- Born: January 26, 1879 Elberfeld
- Died: November 21, 1968
- Education: University of Basel
- Known for: Research of Cnidospora
- Scientific career
- Fields: Zoology, Anthropology

= Max Auerbach =

German zoologist

Max Auerbach (26 January 1879 in Elberfeld – 21 November 1968 in Karlsruhe-Durlach) was a German zoologist known for his research of Cnidospora.
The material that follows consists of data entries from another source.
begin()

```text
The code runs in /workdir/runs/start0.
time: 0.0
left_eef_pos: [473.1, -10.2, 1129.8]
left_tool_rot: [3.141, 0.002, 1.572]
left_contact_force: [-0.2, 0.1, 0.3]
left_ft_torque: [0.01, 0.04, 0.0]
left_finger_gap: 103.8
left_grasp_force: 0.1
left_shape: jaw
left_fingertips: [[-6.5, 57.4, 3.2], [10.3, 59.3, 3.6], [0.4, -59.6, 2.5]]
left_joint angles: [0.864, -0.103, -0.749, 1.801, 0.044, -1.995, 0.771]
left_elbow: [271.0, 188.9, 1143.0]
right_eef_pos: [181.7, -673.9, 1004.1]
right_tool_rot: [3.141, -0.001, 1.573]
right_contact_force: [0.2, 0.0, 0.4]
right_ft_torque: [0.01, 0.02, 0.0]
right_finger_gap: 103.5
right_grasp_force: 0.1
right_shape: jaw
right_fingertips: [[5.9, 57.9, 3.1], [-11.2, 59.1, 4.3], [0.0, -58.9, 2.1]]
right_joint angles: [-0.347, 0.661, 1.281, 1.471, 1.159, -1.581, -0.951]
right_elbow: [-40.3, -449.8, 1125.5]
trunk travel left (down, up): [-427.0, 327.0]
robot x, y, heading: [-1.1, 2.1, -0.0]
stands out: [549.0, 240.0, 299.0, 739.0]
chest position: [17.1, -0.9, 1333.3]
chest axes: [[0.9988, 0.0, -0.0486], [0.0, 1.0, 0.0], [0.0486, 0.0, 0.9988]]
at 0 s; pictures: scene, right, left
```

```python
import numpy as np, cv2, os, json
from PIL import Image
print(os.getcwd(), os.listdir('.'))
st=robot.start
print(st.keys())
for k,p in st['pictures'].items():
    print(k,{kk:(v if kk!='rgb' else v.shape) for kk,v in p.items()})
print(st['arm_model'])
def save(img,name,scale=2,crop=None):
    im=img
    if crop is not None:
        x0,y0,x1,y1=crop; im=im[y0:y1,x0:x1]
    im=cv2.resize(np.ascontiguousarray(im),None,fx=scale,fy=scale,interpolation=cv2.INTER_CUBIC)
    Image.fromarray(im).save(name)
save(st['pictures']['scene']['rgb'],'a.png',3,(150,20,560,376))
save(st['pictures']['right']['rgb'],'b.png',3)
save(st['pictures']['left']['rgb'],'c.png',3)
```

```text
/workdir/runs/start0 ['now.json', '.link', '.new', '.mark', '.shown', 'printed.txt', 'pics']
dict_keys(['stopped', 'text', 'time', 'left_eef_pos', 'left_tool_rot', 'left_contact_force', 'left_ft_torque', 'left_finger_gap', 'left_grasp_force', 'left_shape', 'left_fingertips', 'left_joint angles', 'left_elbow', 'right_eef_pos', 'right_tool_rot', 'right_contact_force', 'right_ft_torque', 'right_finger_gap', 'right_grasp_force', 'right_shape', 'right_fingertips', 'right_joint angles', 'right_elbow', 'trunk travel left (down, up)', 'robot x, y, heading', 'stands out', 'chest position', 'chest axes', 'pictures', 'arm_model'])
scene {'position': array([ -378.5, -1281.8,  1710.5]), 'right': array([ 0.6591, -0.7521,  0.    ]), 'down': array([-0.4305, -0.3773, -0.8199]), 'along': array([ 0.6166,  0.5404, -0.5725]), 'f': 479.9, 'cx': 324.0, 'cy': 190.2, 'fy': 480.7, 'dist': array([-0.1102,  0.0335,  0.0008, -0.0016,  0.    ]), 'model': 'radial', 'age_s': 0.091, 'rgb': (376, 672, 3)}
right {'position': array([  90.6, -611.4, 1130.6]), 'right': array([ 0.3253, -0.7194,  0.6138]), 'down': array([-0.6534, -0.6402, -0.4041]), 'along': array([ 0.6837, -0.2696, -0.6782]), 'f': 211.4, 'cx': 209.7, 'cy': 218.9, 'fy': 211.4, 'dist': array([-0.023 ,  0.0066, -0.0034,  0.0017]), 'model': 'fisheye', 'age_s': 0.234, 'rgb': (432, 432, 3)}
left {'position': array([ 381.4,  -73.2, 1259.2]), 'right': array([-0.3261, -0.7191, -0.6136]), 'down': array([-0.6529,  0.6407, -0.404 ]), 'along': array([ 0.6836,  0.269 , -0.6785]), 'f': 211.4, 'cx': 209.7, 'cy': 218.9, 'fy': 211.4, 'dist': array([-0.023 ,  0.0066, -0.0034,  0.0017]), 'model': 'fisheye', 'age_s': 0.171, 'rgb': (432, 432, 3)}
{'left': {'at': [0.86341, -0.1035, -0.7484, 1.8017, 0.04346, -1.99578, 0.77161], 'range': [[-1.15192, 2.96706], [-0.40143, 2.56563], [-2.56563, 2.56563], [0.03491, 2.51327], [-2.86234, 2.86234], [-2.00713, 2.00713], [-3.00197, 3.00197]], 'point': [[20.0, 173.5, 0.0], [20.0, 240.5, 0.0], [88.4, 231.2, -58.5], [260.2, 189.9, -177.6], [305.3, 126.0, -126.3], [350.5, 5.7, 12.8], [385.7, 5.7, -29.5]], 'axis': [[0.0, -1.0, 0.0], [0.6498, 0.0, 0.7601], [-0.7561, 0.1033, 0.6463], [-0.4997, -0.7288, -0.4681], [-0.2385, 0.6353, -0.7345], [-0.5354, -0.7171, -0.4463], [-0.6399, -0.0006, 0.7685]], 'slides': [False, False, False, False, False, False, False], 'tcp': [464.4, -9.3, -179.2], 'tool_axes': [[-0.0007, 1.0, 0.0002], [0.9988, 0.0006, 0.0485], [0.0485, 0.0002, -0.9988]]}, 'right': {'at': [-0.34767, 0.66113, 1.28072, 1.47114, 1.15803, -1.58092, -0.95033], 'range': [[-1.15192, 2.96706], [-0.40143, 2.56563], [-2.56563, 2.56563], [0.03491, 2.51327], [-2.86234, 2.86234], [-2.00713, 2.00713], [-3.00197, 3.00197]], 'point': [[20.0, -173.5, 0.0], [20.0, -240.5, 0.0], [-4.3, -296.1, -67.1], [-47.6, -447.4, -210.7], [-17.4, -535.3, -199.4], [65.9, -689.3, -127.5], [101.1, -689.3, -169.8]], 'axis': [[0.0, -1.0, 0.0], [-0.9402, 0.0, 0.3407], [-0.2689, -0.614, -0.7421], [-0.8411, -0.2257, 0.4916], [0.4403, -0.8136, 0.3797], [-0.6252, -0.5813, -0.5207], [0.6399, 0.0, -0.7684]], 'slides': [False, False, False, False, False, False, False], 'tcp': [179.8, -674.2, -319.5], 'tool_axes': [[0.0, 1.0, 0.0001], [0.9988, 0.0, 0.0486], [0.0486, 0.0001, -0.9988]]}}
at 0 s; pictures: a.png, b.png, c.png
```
From 1897 to 1902, he studied medicine and zoology at the University of Basel, where following graduation, he served as an assistant to Friedrich Zschokke (1860–1936). Soon afterwards, he obtained his habilitation in zoology and anthropology at the Technischen Hochschule Karlsruhe (1904). In Karlsruhe, he gave lectures at the technical school (until 1934) and also at the Hochschule der Bildenden Künste Karlsruhe (1926–1945).

In 1918 he was named director of the Badische Landessammlungen für Naturkunde (Baden State Collections of Natural History), and during the following year, founded the Anstalt für Bodenseeforschung der Stadt Konstanz (Max Auerbach Institute) in Konstanz.

== Selected works ==
- Bemerkungen über Myxosporidien, 1909 – Comments on Myxosporidia.
- Die Cnidosporidien (Myxosporidien, Actinomyxidien, Microsporidien), 1910 – Cnidospora (Myxosporidia, Actinomyxidia, Microsporidia).
- Fischereibiologische Untersuchungen am Bodensee, 1920 - Ichthyo-biological investigations at Lake Constance.